Researchers seek to combat laurel wilt disease in avocados

A $5 million USDA grant will support efforts to expand avocado production and stop the spread of a disease that has destroyed 350,000 avocado trees in Florida.

Avocado tree
A University of Florida research team will test new varieties for cold and disease resistance in the hope of expanding avocado production beyond Miami-Dade County, according to the university.
(Photo: Jaboo_foto, Adobe Stock)

A University of Florida research team has secured a $5 million grant from the USDA to improve control and mitigation of laurel wilt disease and its vector, the redbay ambrosia beetle, which threatens the expansion of avocado production in the state.

The research team also will test new varieties for cold and disease resistance in the hope of expanding avocado production beyond Miami-Dade County, according to the university.

“Laurel wilt is the most devastating disease to avocado trees in the world,” Jeffrey Rollins, principal investigator and a professor of plant pathology at the University of Florida Institute of Food and Agricultural Sciences, said in a news report from the university. “Trees infested with this pathogen die within four to eight weeks.”

The pathogen for laurel wilt disease is transmitted by four to five ambrosia beetle species and root grafts of adjacent avocado trees.

Laurel wilt has severely impacted the avocado industry in South Florida, said Jonathan Crane, a co-principal investigator and a tropical fruit crop specialist at UF/IFAS Tropical Research and Education Center. Crane estimates production has been reduced by 50% because of the disease.
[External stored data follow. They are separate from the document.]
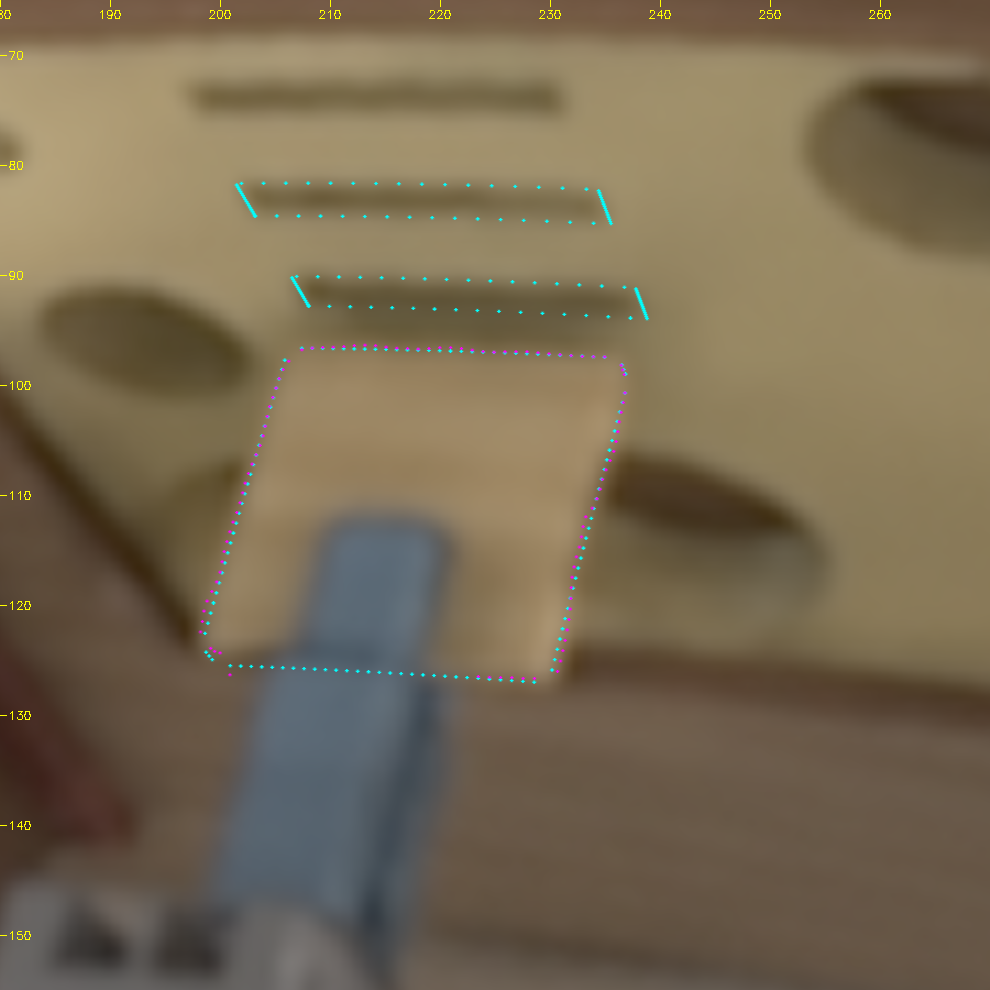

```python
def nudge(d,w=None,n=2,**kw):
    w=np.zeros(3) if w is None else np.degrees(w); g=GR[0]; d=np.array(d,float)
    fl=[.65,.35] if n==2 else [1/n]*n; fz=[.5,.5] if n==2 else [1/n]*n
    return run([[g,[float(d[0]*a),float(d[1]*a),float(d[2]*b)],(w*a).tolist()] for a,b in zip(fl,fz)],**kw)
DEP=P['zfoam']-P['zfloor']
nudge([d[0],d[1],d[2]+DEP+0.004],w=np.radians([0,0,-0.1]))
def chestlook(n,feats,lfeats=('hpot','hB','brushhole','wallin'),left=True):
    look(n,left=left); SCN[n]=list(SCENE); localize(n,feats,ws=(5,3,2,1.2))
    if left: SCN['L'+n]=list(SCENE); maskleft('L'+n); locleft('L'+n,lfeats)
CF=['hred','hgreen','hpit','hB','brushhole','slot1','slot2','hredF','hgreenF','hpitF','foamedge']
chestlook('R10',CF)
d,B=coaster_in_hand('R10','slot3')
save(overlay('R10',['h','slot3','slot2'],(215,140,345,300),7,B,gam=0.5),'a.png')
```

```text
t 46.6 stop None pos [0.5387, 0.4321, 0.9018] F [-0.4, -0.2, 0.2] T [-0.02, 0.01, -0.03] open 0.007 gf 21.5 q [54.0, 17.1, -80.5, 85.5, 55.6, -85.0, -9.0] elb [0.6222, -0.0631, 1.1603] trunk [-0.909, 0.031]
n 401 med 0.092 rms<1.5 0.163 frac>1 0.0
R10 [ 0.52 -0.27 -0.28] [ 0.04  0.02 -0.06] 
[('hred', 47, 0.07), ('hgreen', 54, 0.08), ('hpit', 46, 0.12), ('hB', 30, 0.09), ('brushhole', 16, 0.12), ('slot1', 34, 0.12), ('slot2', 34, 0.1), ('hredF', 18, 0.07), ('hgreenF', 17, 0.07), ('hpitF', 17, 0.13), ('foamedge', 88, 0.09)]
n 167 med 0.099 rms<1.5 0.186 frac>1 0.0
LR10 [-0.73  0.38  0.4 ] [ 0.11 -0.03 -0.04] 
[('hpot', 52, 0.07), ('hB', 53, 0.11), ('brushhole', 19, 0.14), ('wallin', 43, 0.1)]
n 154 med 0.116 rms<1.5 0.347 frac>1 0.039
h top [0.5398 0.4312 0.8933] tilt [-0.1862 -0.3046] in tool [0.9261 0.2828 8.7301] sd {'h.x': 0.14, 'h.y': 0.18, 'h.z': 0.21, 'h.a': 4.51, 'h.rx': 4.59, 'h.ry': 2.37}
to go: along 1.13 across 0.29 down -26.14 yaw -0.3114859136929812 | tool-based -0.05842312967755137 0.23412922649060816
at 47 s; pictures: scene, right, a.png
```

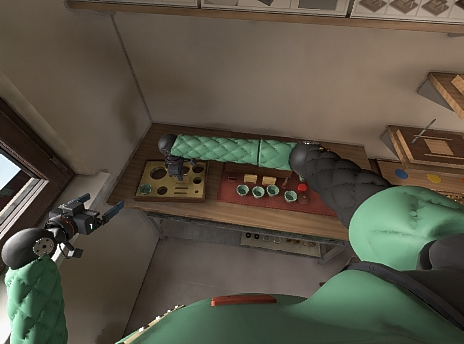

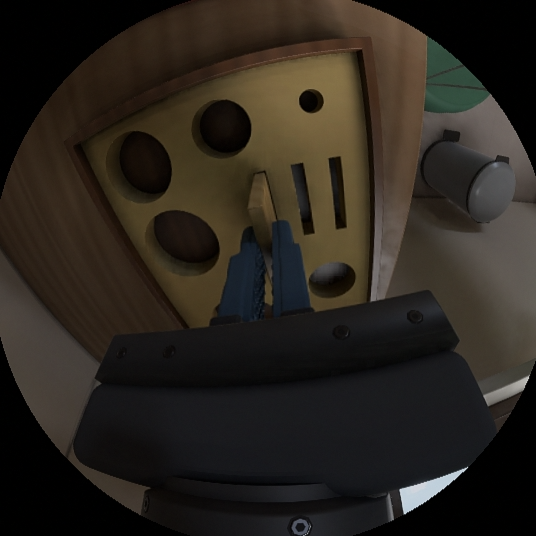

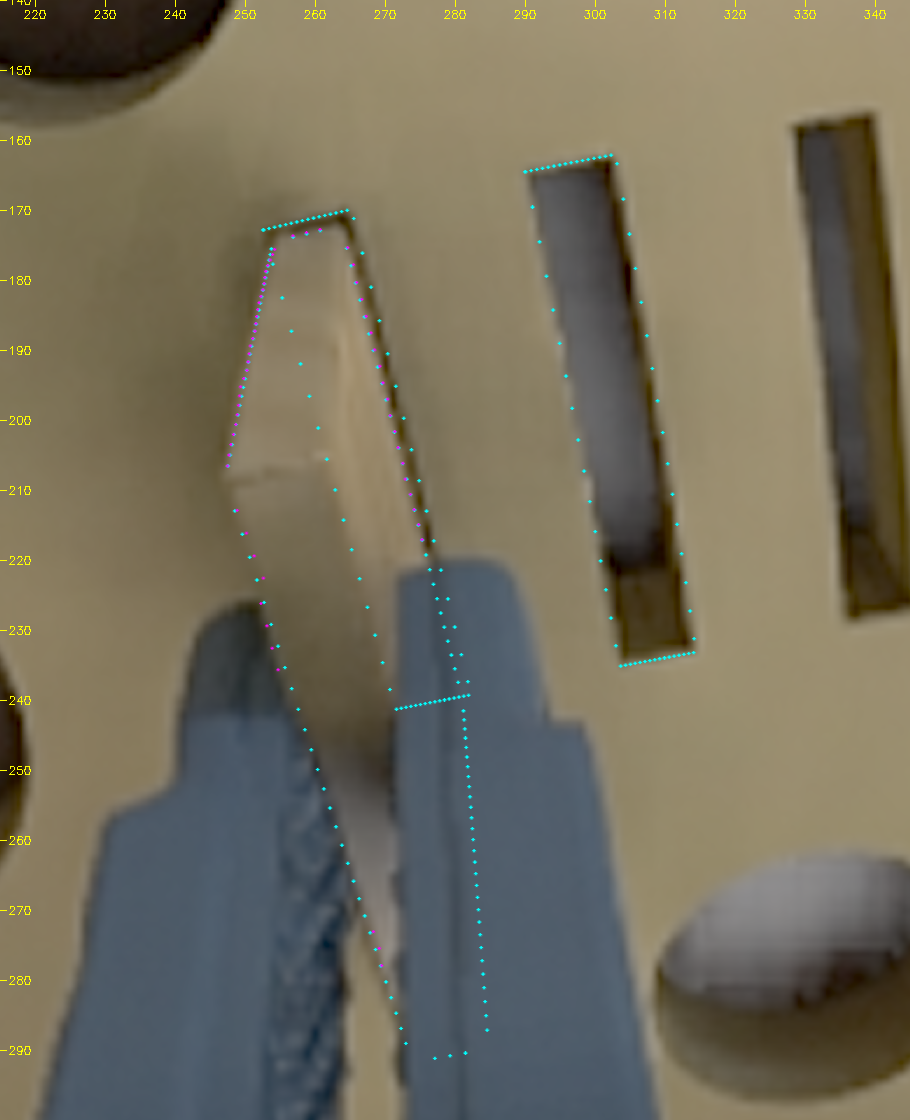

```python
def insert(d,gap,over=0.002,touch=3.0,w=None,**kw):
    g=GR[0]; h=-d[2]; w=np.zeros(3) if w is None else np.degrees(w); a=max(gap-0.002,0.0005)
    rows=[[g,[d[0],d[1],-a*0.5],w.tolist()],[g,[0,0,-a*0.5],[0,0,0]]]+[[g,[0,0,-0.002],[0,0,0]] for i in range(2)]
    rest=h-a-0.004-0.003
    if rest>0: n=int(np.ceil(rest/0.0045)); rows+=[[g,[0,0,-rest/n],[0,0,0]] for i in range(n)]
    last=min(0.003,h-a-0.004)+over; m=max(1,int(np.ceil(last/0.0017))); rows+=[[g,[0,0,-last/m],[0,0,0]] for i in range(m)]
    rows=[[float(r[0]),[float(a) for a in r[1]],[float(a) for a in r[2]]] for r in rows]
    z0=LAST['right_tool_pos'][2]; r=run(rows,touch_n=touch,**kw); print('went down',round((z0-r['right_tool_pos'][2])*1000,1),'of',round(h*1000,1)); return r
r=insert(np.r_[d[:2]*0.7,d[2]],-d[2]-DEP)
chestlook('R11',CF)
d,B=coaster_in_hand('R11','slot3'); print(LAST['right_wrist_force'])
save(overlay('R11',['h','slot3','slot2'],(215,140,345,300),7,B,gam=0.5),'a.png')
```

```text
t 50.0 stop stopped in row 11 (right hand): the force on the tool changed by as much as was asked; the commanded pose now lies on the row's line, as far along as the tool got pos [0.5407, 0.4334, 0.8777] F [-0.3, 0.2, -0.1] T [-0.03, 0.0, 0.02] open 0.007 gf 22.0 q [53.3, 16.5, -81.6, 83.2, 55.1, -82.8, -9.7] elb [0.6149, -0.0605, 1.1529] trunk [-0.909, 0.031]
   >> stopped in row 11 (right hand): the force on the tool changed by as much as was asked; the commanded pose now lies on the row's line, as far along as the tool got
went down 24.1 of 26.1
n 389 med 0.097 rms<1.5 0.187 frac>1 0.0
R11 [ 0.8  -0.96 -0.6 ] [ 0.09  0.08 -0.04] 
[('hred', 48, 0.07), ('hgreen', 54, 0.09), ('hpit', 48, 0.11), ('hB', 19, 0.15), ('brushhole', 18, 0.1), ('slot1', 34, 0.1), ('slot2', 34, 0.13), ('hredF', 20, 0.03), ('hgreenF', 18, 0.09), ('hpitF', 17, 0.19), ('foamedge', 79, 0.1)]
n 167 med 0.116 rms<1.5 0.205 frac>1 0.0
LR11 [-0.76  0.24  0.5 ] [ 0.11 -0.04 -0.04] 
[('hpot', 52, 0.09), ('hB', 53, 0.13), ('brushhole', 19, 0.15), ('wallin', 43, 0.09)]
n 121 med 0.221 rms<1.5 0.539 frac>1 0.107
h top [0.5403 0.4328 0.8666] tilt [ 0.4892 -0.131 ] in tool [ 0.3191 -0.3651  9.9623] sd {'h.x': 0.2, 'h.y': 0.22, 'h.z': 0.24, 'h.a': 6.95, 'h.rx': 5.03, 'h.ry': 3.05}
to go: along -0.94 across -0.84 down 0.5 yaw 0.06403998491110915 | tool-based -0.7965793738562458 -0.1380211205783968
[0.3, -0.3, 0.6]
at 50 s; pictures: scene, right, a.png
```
Rollins said laurel wilt has destroyed more than 350,000 trees in Florida.

“Growers are interested in increasing commercial acreage in Central Florida, thanks to a variety of conditions, one being warmer climates shifting to the north. Currently, avocadoes can be found growing as far north as Polk County,” Crane told the university.
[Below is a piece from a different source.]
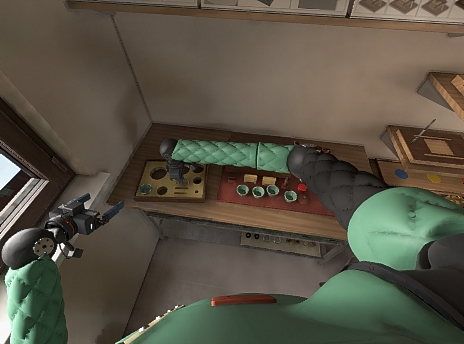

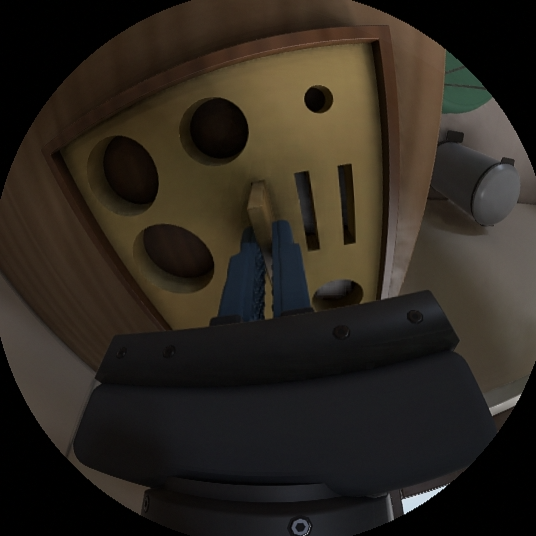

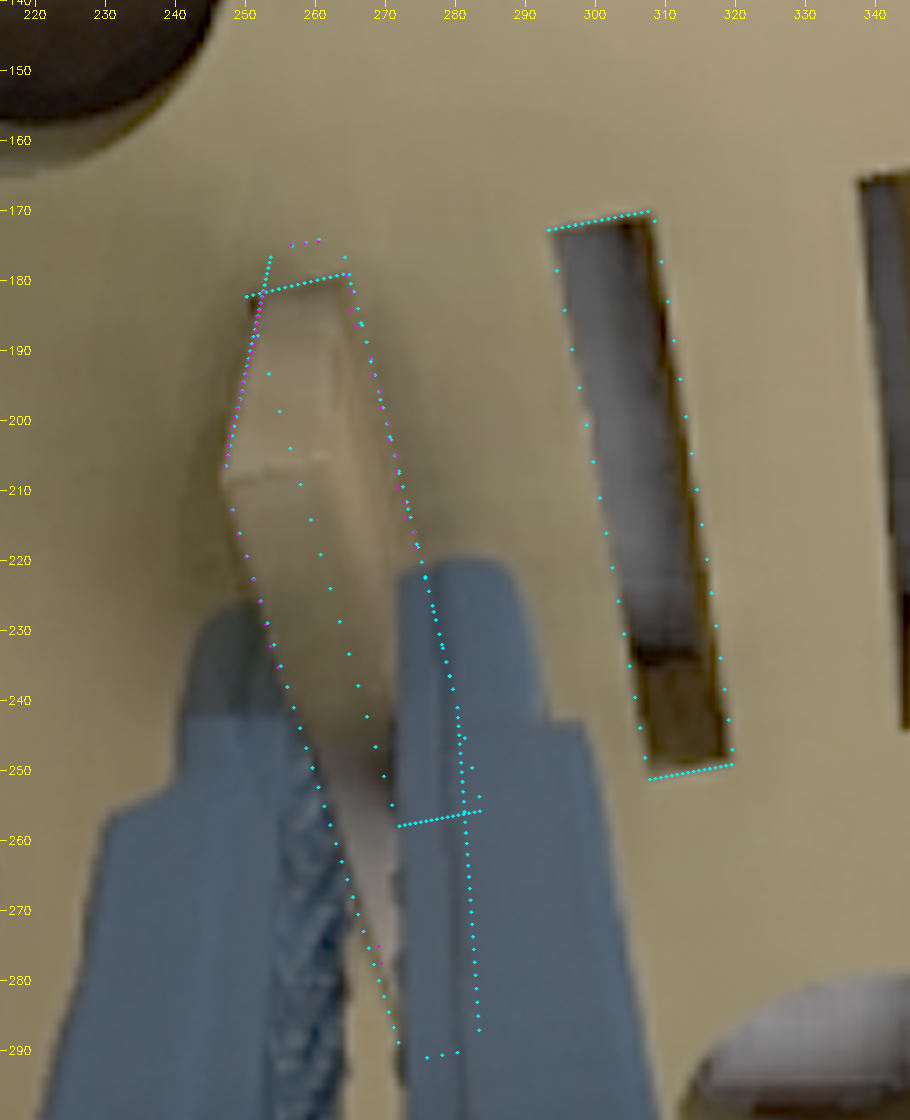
Laurel wilt was first discovered in Florida in 2012 and was initially spread by the redbay ambrosia beetle, according to the university.

“The pathogen has now spread to 10 ambrosia beetle species, five of which we know can transmit the disease,” Crane said. “That completely complicates everything. There is more at stake because the problem stretches beyond Florida into other avocado-producing states, posing significant risks.”

The university said the research team hopes to put a stop to the spread of the disease.

“The danger doesn’t stop at Florida’s borders,” Rollins told the university. “Laurel wilt is a threat, with its spread already reaching Texas and Kentucky and [it] potentially could devastate California.”